Producer(s): Sally Wood, Joseph Abrams, James Spring
Director(s): Gilles Paquet-Brenner
Cast: Glenn Close, Christina Hendricks, Max Irons, Stefanie Martini, Gillian Anderson, Terence Stamp…
Motion Picture Rating (MPAA): PG-13
Runtime: 1 hour 55 minutes
Genres: Crime drama/Mystery
List Price: $19.99 (DVD) $25.99 (Blu-ray)
by Cherie Jung
Oh, dear. Where to begin?
I do like English manor house mysteries. I wanted to like “Crooked House,” but overall, I didn’t.
Though the sets, color palettes, and scenery were exquisite, the subpar acting abilities of a substantial number of the cast members and the lack of fairness with the audience regarding some clues made viewing “Crooked House” dissatisfying for me.
There were numerous red herrings. Of course everyone is a suspect, including the guy called in to investigate the possible murder, before the cops muck in. It almost seemed like there was a checklist of sorts: Much younger, bimbo wife, check. Older, useless son, check. Younger, useless son, check. And so on, through the household. Everyone had motive and opportunity, which is usually a good thing, but in this case…who cares? No one, really.
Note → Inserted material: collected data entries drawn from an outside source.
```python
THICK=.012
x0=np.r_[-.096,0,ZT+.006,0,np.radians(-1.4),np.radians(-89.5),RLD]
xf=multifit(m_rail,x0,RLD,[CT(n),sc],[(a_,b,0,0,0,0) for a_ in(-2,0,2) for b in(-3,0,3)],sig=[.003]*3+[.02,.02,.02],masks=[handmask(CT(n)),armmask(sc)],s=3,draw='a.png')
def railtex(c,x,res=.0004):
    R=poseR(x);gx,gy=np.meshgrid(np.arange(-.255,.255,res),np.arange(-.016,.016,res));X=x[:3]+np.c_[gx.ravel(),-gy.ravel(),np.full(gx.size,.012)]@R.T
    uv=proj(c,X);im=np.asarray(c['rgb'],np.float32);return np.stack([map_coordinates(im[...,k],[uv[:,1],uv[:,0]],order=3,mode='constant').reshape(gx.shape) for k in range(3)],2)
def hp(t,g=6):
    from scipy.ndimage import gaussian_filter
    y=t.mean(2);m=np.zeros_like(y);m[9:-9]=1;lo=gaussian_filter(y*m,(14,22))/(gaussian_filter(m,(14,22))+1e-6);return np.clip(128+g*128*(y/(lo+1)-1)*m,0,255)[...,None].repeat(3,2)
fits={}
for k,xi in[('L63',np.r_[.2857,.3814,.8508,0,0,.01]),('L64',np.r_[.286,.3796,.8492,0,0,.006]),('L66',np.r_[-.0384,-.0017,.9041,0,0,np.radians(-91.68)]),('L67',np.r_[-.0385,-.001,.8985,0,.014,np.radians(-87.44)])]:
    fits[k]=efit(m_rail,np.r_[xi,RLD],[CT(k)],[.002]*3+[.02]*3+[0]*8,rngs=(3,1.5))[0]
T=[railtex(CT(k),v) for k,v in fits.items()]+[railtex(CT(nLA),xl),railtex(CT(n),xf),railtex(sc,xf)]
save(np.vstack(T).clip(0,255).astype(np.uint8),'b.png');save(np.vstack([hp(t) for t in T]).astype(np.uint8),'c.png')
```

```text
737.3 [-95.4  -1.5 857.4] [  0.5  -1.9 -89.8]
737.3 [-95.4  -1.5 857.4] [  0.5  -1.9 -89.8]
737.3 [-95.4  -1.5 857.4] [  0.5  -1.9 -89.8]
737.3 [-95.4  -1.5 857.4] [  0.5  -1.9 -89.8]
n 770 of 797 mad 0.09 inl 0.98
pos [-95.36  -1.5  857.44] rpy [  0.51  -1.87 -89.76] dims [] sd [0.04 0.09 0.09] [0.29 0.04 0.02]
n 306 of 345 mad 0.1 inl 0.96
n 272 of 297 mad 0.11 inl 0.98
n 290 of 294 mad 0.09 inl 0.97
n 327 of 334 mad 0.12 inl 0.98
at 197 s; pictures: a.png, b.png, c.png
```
One of the so-called twists involves the dead man’s will. I felt the scriptwriter or director cheated the audience on this one. I don’t know who is responsible. I have not read the Agatha Christie novel, so I can’t say if the mistake was originally hers or if the gaff was a product of the film, but I expected better from scriptwriter Julian Fellowes, if he is the one to blame.
In my opinion, “Crooked House” was woefully miscast. Charles Hayward (Max Irons) the inept detective was boring and clueless in nearly all of his scenes, most of the Leonides family members were irritating at best, and frightfully dull caricatures at worst, and then there was Magda Leonides (Gillian Anderson) – Why, oh, why did the director let her prattle on so long?!?
I found Glenn Close’s performance as Lady Edith de Haviland semi-interesting. Terence Stamp was amusing to watch as Chief Inspector Taverner but his part was very small. (Had the perspective been from his rather than Hayward’s the movie might have been much improved.) Honor Kneafsey portrayed the victim’s young granddaughter Josephine Leonides. She was by far smarter and more clever than any of the adults, and was fun to watch. (She stole practically every scene she was in.)
Once we sorted through a couple of the suspects, even though they weren’t eliminated as far as Hayward was concerned, as a fidgety viewer, they were off my list. One or two of the possibilities the lackluster investigation turned up, including the theory that the dead man had arranged his own murder to confound his parasitic family, briefly held my interest. By midway through the ordeal I had a pretty good idea of who the killer might be. This, in itself, was not a problem except that the overall plot was listless due to the atrocious acting of certain cast members.
It is possible to have a murder mystery where there are few, if any, likeable characters but the dynamics of the tale must be intriguing, at the very least. It’s often fun and interesting to see bad people doing bad things, in the context of a murder mystery. Also, the resolution of the mystery may leave a few untidy ends but the audience shouldn’t feel bored throughout, and/or dissatisfied with the outcome, or perhaps more importantly, feel cheated.
Tim Rose Price and the director, Gilles Paquet-Brenner, are also credited for contributing to the screenplay. Perhaps that’s where things got muddled and this traditional murder mystery went astray.